What therapists stand to lose

Along with violation of knowledge privacy, other risks are involved when psychotherapists seek the advice of LLMs on behalf of a client. Studies have found that although some specialized therapy bots can rival human-delivered interventions, advice from the likes of ChatGPT could cause more harm than good.

A recent Stanford University study, for instance, found that chatbots can fuel delusions and psychopathy by blindly validating a user somewhat than difficult them, in addition to suffer from biases and have interaction in sycophancy. The identical flaws could make it dangerous for therapists to seek the advice of chatbots on behalf of their clients. They might, for instance, baselessly validate a therapist’s hunch, or lead them down the incorrect path.

Aguilera says he has played around with tools like ChatGPT while teaching mental health trainees, akin to by entering hypothetical symptoms and asking the AI chatbot to make a diagnosis. The tool will produce numerous possible conditions, but it surely’s somewhat thin in its evaluation, he says. The American Counseling Association recommends that AI not be used for mental health diagnosis at present.

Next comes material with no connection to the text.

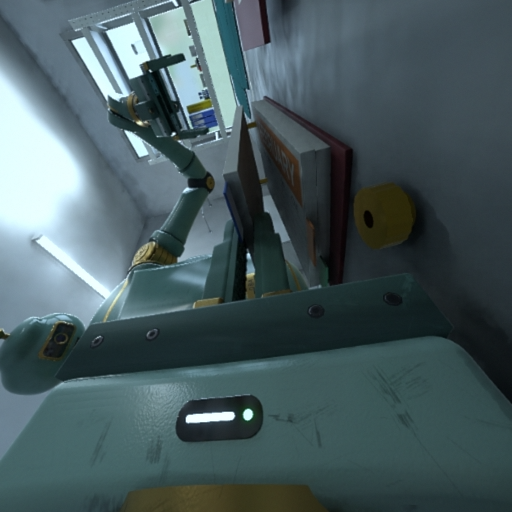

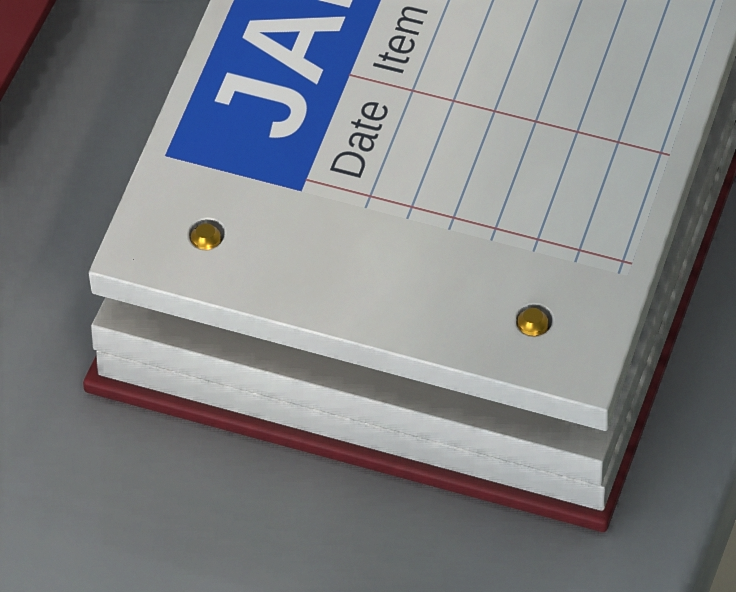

A study published in 2024 of an earlier version of ChatGPT similarly found it was too vague and general to be truly useful in diagnosis or devising treatment plans, and it was heavily biased toward suggesting people seek cognitive behavioral therapy versus other sorts of therapy that is likely to be more suitable.

Daniel Kimmel, a psychiatrist and neuroscientist at Columbia University, conducted experiments with ChatGPT where he posed as a client having relationship troubles. He says he found the chatbot was an honest mimic when it got here to “stock-in-trade” therapeutic responses, like normalizing and validating, asking for extra information, or highlighting certain cognitive or emotional associations.

Nevertheless, “it didn’t do plenty of digging,” he says. It didn’t attempt “to link seemingly or superficially unrelated things together into something cohesive … to provide you with a story, an idea, a theory.”

“I could be skeptical about using it to do the pondering for you,” he says. Considering, he says, ought to be the job of therapists.

Therapists could save time using AI-powered tech, but this profit ought to be weighed against the needs of patients, says Morris: “Perhaps you’re saving yourself a few minutes. But what are you gifting away?”